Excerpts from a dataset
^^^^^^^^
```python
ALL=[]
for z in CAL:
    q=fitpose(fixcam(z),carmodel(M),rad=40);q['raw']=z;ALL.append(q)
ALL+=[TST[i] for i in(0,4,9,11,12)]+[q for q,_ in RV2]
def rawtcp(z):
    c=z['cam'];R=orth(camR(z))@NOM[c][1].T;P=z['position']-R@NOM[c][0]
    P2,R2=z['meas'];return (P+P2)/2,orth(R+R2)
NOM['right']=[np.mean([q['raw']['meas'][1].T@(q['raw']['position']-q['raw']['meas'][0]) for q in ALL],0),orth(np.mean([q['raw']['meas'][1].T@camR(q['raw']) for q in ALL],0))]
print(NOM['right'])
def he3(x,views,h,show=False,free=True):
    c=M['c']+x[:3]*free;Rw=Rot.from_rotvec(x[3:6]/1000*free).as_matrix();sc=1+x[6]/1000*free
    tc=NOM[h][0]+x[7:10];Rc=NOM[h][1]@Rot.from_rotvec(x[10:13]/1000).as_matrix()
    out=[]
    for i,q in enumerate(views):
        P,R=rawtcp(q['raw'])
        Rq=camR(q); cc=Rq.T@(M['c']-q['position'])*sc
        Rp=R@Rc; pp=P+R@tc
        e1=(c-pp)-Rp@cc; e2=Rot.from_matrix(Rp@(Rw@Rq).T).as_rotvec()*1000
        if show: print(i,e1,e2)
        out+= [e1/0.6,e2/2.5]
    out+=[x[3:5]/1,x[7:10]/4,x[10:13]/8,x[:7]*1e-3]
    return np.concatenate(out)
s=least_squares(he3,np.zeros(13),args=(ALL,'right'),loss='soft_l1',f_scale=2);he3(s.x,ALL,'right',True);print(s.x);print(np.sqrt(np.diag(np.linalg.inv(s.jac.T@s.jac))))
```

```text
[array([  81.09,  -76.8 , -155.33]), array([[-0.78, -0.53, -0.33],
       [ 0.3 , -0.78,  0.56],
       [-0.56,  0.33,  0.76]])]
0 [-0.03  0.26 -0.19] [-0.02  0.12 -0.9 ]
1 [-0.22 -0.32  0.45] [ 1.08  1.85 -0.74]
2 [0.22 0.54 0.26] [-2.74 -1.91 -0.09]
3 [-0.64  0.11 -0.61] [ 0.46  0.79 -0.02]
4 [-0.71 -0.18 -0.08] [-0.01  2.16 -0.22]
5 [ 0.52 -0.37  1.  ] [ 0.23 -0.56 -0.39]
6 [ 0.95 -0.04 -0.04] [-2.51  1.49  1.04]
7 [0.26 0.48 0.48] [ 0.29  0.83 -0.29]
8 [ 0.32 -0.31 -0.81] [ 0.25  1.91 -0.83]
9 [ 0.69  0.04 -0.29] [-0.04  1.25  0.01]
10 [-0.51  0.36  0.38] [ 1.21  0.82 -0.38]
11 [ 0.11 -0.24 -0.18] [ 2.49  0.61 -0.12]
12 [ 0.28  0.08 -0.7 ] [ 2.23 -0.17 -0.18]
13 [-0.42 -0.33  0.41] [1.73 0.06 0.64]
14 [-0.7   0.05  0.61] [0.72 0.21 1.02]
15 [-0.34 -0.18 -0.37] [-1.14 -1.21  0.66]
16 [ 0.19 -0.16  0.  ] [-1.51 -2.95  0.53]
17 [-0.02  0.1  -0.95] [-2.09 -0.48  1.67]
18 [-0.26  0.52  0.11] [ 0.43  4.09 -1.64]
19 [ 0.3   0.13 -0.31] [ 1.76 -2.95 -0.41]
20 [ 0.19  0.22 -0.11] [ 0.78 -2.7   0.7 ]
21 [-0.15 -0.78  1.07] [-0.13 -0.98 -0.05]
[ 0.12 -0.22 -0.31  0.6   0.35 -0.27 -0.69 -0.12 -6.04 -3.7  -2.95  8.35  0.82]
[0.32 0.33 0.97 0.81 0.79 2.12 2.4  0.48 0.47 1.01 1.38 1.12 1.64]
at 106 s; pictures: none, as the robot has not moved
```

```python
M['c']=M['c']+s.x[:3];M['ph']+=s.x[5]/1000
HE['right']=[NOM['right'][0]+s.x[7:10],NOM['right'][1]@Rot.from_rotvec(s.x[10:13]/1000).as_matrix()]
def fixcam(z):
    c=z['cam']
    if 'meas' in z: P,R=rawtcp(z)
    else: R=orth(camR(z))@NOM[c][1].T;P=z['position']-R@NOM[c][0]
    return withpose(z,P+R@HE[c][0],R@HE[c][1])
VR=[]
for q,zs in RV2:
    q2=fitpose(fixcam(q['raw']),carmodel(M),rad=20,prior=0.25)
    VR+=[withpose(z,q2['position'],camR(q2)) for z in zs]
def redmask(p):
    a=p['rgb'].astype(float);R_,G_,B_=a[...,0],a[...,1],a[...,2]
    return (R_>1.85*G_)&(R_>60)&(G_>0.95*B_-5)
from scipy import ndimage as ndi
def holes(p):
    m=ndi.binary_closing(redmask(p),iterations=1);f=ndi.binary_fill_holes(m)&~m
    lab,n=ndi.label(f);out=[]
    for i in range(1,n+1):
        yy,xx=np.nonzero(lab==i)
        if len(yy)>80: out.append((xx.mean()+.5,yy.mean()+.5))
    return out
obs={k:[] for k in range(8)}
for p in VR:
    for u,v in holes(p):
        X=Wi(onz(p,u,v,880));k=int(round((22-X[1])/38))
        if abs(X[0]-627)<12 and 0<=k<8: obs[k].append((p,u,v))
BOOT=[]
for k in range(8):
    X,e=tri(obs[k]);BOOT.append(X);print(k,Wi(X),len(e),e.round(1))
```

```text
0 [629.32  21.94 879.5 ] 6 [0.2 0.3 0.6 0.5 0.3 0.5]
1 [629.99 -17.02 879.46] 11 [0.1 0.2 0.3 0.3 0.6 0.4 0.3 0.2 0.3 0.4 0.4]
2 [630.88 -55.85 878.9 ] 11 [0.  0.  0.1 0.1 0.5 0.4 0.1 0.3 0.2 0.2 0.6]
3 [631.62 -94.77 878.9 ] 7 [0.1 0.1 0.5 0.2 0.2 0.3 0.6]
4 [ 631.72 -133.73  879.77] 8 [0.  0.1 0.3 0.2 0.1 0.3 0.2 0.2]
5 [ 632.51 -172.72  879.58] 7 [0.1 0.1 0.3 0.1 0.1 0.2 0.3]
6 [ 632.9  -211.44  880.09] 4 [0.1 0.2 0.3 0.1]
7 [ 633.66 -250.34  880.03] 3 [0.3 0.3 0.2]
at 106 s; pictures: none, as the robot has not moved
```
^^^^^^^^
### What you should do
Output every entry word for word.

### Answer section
```python
ALL=[]
for z in CAL:
    q=fitpose(fixcam(z),carmodel(M),rad=40);q['raw']=z;ALL.append(q)
ALL+=[TST[i] for i in(0,4,9,11,12)]+[q for q,_ in RV2]
def rawtcp(z):
    c=z['cam'];R=orth(camR(z))@NOM[c][1].T;P=z['position']-R@NOM[c][0]
    P2,R2=z['meas'];return (P+P2)/2,orth(R+R2)
NOM['right']=[np.mean([q['raw']['meas'][1].T@(q['raw']['position']-q['raw']['meas'][0]) for q in ALL],0),orth(np.mean([q['raw']['meas'][1].T@camR(q['raw']) for q in ALL],0))]
print(NOM['right'])
def he3(x,views,h,show=False,free=True):
    c=M['c']+x[:3]*free;Rw=Rot.from_rotvec(x[3:6]/1000*free).as_matrix();sc=1+x[6]/1000*free
    tc=NOM[h][0]+x[7:10];Rc=NOM[h][1]@Rot.from_rotvec(x[10:13]/1000).as_matrix()
    out=[]
    for i,q in enumerate(views):
        P,R=rawtcp(q['raw'])
        Rq=camR(q); cc=Rq.T@(M['c']-q['position'])*sc
        Rp=R@Rc; pp=P+R@tc
        e1=(c-pp)-Rp@cc; e2=Rot.from_matrix(Rp@(Rw@Rq).T).as_rotvec()*1000
        if show: print(i,e1,e2)
        out+= [e1/0.6,e2/2.5]
    out+=[x[3:5]/1,x[7:10]/4,x[10:13]/8,x[:7]*1e-3]
    return np.concatenate(out)
s=least_squares(he3,np.zeros(13),args=(ALL,'right'),loss='soft_l1',f_scale=2);he3(s.x,ALL,'right',True);print(s.x);print(np.sqrt(np.diag(np.linalg.inv(s.jac.T@s.jac))))
```

```text
[array([  81.09,  -76.8 , -155.33]), array([[-0.78, -0.53, -0.33],
       [ 0.3 , -0.78,  0.56],
       [-0.56,  0.33,  0.76]])]
0 [-0.03  0.26 -0.19] [-0.02  0.12 -0.9 ]
1 [-0.22 -0.32  0.45] [ 1.08  1.85 -0.74]
2 [0.22 0.54 0.26] [-2.74 -1.91 -0.09]
3 [-0.64  0.11 -0.61] [ 0.46  0.79 -0.02]
4 [-0.71 -0.18 -0.08] [-0.01  2.16 -0.22]
5 [ 0.52 -0.37  1.  ] [ 0.23 -0.56 -0.39]
6 [ 0.95 -0.04 -0.04] [-2.51  1.49  1.04]
7 [0.26 0.48 0.48] [ 0.29  0.83 -0.29]
8 [ 0.32 -0.31 -0.81] [ 0.25  1.91 -0.83]
9 [ 0.69  0.04 -0.29] [-0.04  1.25  0.01]
10 [-0.51  0.36  0.38] [ 1.21  0.82 -0.38]
11 [ 0.11 -0.24 -0.18] [ 2.49  0.61 -0.12]
12 [ 0.28  0.08 -0.7 ] [ 2.23 -0.17 -0.18]
13 [-0.42 -0.33  0.41] [1.73 0.06 0.64]
14 [-0.7   0.05  0.61] [0.72 0.21 1.02]
15 [-0.34 -0.18 -0.37] [-1.14 -1.21  0.66]
16 [ 0.19 -0.16  0.  ] [-1.51 -2.95  0.53]
17 [-0.02  0.1  -0.95] [-2.09 -0.48  1.67]
18 [-0.26  0.52  0.11] [ 0.43  4.09 -1.64]
19 [ 0.3   0.13 -0.31] [ 1.76 -2.95 -0.41]
20 [ 0.19  0.22 -0.11] [ 0.78 -2.7   0.7 ]
21 [-0.15 -0.78  1.07] [-0.13 -0.98 -0.05]
[ 0.12 -0.22 -0.31  0.6   0.35 -0.27 -0.69 -0.12 -6.04 -3.7  -2.95  8.35  0.82]
[0.32 0.33 0.97 0.81 0.79 2.12 2.4  0.48 0.47 1.01 1.38 1.12 1.64]
at 106 s; pictures: none, as the robot has not moved
```

```python
M['c']=M['c']+s.x[:3];M['ph']+=s.x[5]/1000
HE['right']=[NOM['right'][0]+s.x[7:10],NOM['right'][1]@Rot.from_rotvec(s.x[10:13]/1000).as_matrix()]
def fixcam(z):
    c=z['cam']
    if 'meas' in z: P,R=rawtcp(z)
    else: R=orth(camR(z))@NOM[c][1].T;P=z['position']-R@NOM[c][0]
    return withpose(z,P+R@HE[c][0],R@HE[c][1])
VR=[]
for q,zs in RV2:
    q2=fitpose(fixcam(q['raw']),carmodel(M),rad=20,prior=0.25)
    VR+=[withpose(z,q2['position'],camR(q2)) for z in zs]
def redmask(p):
    a=p['rgb'].astype(float);R_,G_,B_=a[...,0],a[...,1],a[...,2]
    return (R_>1.85*G_)&(R_>60)&(G_>0.95*B_-5)
from scipy import ndimage as ndi
def holes(p):
    m=ndi.binary_closing(redmask(p),iterations=1);f=ndi.binary_fill_holes(m)&~m
    lab,n=ndi.label(f);out=[]
    for i in range(1,n+1):
        yy,xx=np.nonzero(lab==i)
        if len(yy)>80: out.append((xx.mean()+.5,yy.mean()+.5))
    return out
obs={k:[] for k in range(8)}
for p in VR:
    for u,v in holes(p):
        X=Wi(onz(p,u,v,880));k=int(round((22-X[1])/38))
        if abs(X[0]-627)<12 and 0<=k<8: obs[k].append((p,u,v))
BOOT=[]
for k in range(8):
    X,e=tri(obs[k]);BOOT.append(X);print(k,Wi(X),len(e),e.round(1))
```

```text
0 [629.32  21.94 879.5 ] 6 [0.2 0.3 0.6 0.5 0.3 0.5]
1 [629.99 -17.02 879.46] 11 [0.1 0.2 0.3 0.3 0.6 0.4 0.3 0.2 0.3 0.4 0.4]
2 [630.88 -55.85 878.9 ] 11 [0.  0.  0.1 0.1 0.5 0.4 0.1 0.3 0.2 0.2 0.6]
3 [631.62 -94.77 878.9 ] 7 [0.1 0.1 0.5 0.2 0.2 0.3 0.6]
4 [ 631.72 -133.73  879.77] 8 [0.  0.1 0.3 0.2 0.1 0.3 0.2 0.2]
5 [ 632.51 -172.72  879.58] 7 [0.1 0.1 0.3 0.1 0.1 0.2 0.3]
6 [ 632.9  -211.44  880.09] 4 [0.1 0.2 0.3 0.1]
7 [ 633.66 -250.34  880.03] 3 [0.3 0.3 0.2]
at 106 s; pictures: none, as the robot has not moved
```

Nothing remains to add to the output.